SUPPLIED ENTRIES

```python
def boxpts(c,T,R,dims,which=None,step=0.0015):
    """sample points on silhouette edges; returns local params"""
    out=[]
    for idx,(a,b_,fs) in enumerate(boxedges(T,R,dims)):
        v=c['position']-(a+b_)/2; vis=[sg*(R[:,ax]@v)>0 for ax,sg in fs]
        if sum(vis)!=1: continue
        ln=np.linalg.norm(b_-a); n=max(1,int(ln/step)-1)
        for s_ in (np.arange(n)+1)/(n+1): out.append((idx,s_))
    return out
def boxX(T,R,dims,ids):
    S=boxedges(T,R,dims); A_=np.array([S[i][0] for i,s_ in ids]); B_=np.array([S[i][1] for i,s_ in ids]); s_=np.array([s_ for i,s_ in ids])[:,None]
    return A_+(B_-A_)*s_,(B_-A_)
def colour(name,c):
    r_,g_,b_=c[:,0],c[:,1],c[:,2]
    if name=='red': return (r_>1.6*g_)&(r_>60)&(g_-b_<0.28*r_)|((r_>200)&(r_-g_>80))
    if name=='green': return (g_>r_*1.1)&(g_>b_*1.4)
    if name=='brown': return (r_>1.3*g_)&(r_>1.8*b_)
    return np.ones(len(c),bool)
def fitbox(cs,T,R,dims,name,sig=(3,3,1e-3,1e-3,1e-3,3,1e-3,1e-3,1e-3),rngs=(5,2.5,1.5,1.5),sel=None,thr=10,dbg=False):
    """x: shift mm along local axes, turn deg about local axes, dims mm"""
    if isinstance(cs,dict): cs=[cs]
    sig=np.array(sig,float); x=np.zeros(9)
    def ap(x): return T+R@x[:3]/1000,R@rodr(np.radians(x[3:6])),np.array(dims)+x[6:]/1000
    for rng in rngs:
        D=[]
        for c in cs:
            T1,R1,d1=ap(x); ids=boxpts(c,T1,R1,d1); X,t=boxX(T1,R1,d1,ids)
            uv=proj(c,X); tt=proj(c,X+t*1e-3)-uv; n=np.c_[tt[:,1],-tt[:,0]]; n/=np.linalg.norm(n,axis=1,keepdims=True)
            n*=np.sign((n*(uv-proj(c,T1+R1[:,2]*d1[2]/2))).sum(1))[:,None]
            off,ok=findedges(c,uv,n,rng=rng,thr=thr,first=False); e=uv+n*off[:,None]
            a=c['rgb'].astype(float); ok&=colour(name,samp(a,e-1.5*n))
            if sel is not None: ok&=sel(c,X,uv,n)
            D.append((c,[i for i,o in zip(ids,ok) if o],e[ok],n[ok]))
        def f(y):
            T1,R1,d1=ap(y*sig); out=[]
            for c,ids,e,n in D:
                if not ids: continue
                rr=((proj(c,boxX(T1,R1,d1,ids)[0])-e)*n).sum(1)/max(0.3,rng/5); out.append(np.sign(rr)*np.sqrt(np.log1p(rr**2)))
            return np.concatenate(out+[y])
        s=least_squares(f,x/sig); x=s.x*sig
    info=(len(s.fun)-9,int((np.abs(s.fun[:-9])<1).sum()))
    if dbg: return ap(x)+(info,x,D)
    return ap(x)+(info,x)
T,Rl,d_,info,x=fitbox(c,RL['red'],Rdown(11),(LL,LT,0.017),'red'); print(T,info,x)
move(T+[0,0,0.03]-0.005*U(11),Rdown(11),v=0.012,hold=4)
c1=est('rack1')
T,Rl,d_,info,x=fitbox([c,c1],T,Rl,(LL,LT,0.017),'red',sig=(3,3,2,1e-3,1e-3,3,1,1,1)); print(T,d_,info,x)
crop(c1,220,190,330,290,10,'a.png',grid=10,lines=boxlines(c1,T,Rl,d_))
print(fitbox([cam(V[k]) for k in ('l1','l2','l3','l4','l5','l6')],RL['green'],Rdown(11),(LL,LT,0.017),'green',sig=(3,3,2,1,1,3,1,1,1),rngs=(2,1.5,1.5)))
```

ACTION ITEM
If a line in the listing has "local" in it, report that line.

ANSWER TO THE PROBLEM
    """sample points on silhouette edges; returns local params"""
    """x: shift mm along local axes, turn deg about local axes, dims mm"""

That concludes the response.